Сара с испугом посмотрела вокруг. Ей казалось, что она сейчас увидит Жоржа.
В этот момент дверь отворилась и вместо Жоржа явился Анри; она спрятала письмо на груди.
Вообще Анри, как мы видели, в глазах своей кузины всегда оказывался в довольно скверном положении. На этот раз он опять выбрал неблагоприятное время, явившись к ней, когда она была всецело поглощена другим.
— Простите меня, милая Сара, — сказал Анри, — я вошел, не предупредив вас, но при наших отношениях, когда мы через две недели станем мужем и женой, мне кажется, что бы вы ни говорили, такое поведение законно. Я пришел сказать вам, что, если в саду есть цветы, которыми вы дорожите, лучше их внести в дом.
— Почему? — спросила Сара.
— Разве вы не видите, что приближается ураган и для цветов, как и для людей, лучше этой ночью оставаться дома?
— О Боже, — вскричала Сара, думая о Жорже, — значит, следует опасаться?
— Нам, поскольку у нас дом прочный, не следует, — ответил Анри, — но беднякам, живущим в хижинах, или тем, кто окажется в дороге, следует, и, признаться, я не хотел бы быть на их месте.
— Вы уверены, Анри?
— Черт возьми! Конечно, уверен. Разве вы не слышите?
— Что?
— Да филао[4]
в парке Компании…— Да, да, они стонут, и это признак бури, правда?
— И посмотрите на небо: оно все в тучах… Так вот, повторяю, Сара, если у вас есть цветы, которые надо внести в дом, не теряйте времени, а я пойду запру собак.
И Анри вышел, чтобы укрыть свору собак от бури.
В самом деле, ночь наступила с необыкновенной быстротой, небо покрылось громадными черными тучами, время от времени налетали порывы ветра, и от них сотрясался дом; потом наступал покой, но этот гнетущий покой был похож на агонию задыхающейся природы. Сара посмотрела на двор и увидела, что манговые деревья дрожат, словно они способны чувствовать и предвидят борьбу, которая начнется между ветром, землей и небом, а китайская сирень печально опускает свои цветы к земле. При виде этого девушку охватил ужас; она сложила руки и прошептала:
— О Боже мой, Господи! Спаси его.
В эту минуту Сара услышала голос своего дяди, звавшего ее. Она открыла дверь.
— Сара, дитя мое, — сказал г-н де Мальмеди, — Сара, идите сюда, вам небезопасно в павильоне.
— Иду, дядя, — сказала девушка, запирая дверь и унося с собой ключ: она боялась, что кто-нибудь войдет туда в ее отсутствие.
Но, вместо того чтобы присоединиться к Анри и его отцу, Сара вернулась к себе в спальню.

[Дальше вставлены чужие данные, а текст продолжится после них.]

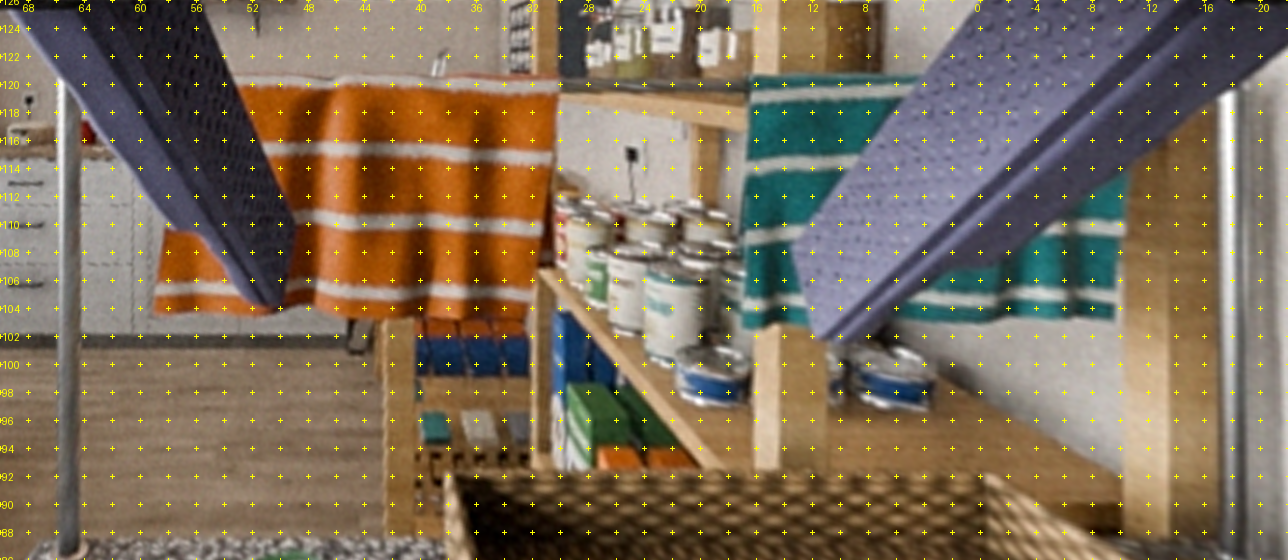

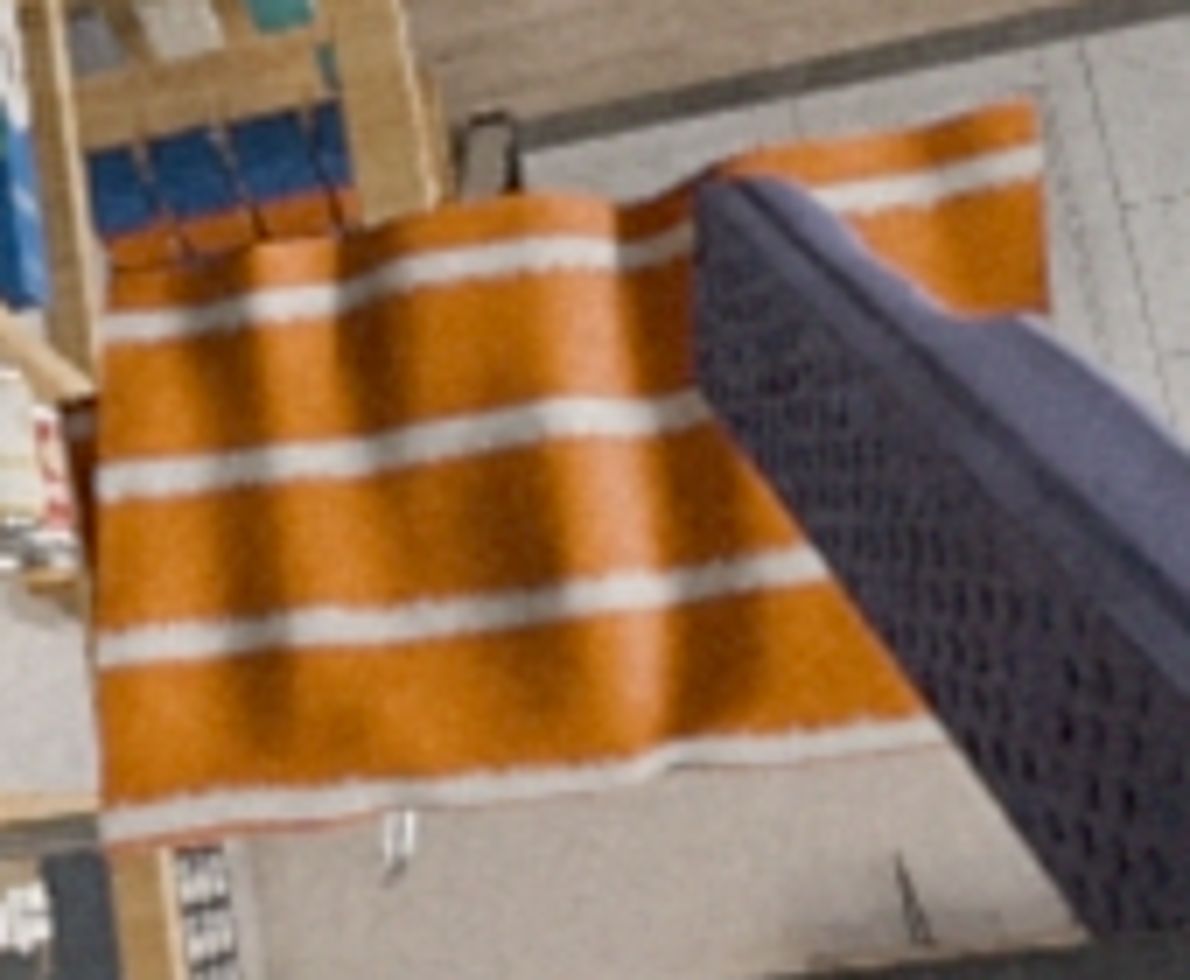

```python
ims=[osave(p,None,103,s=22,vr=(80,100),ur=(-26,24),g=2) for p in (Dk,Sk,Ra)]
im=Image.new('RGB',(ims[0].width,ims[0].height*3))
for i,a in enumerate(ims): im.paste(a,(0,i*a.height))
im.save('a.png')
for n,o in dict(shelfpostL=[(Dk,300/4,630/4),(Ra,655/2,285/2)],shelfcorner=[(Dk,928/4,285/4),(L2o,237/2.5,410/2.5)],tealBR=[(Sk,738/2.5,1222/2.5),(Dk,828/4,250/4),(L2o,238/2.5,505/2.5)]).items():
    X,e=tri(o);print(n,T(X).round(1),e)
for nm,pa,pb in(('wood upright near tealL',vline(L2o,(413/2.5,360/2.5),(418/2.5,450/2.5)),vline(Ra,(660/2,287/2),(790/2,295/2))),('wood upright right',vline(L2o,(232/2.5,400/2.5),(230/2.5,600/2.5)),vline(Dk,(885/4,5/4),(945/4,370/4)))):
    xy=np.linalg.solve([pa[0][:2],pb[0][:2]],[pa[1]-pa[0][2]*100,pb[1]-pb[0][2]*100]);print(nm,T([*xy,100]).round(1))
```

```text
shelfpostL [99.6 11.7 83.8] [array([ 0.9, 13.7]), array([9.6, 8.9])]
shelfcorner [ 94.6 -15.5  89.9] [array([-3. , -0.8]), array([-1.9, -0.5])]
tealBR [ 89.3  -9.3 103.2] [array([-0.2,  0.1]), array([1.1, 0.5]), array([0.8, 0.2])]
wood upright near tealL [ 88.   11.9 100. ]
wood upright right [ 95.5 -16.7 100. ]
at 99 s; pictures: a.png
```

Минуту спустя г-н де Мальмеди пришел посмотреть, что она делает. Она стояла на коленях перед распятием у подножия своей кровати.
— Что же вы здесь делаете и почему не идете пить чай с нами?
— Дядя, — ответила Сара, — я молюсь за путешественников.
— Черт побери, — воскликнул г-н де Мальмеди, — я уверен, что на всем острове не найдется такого безумца, чтобы пуститься в путь в подобную погоду!
— Дай-то Бог, дядюшка, — сказала Сара.
И она продолжала молиться.
В самом деле, не могло быть сомнения в том, что вот-вот произойдет событие, которое предсказал Жак с его верным чутьем моряка: один из этих ужасных ураганов, гроза колоний, надвигался на Иль-де-Франс.
Ночь, как мы уже сказали, наступила с устрашающей быстротой, но молнии сверкали так часто и так ярко, что темноту почти рассеял голубоватый мертвенный свет, придававший всем предметам землистый цвет тех угасших миров, которые Байрон заставил Каина посетить в сопровождении Сатаны. Каждый из коротких промежутков, когда молнии то и дело перемежались с мраком, царящим над землей, был заполнен тяжелыми ударами грома, который, казалось, зарождался за горами, скатывался по их склонам, поднимался над городом и терялся далеко за горизонтом. Потом широкие и мощные порывы ветра следовали за молнией, возникавшей в разных местах, и проносились, сгибая, как тонкие ивовые прутья, самые мощные деревья, которые выпрямлялись медленно и боязливо, жаловались и стонали под новыми, еще более сильными порывами.